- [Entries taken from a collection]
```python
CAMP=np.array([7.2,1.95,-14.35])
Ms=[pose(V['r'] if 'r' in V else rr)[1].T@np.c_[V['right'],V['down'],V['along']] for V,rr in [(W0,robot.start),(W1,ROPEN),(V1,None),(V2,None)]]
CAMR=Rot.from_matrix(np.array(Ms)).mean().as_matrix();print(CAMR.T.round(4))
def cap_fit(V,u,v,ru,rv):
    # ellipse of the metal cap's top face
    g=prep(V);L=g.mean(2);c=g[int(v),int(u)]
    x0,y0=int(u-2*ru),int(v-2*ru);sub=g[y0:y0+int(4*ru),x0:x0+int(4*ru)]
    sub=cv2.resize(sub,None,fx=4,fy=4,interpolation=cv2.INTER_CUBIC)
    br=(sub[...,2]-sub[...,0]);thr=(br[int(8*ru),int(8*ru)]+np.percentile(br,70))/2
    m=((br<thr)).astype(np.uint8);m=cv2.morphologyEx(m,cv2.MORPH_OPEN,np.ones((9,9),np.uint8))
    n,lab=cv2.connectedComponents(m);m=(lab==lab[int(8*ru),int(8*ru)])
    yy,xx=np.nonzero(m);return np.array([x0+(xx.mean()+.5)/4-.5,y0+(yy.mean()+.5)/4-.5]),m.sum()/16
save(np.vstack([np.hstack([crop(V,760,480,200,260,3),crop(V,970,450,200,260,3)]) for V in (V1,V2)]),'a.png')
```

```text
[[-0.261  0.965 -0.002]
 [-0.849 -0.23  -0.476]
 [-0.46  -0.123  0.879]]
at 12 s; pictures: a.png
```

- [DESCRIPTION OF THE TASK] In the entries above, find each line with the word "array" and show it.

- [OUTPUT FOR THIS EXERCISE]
CAMP=np.array([7.2,1.95,-14.35])
CAMR=Rot.from_matrix(np.array(Ms)).mean().as_matrix();print(CAMR.T.round(4))
    yy,xx=np.nonzero(m);return np.array([x0+(xx.mean()+.5)/4-.5,y0+(yy.mean()+.5)/4-.5]),m.sum()/16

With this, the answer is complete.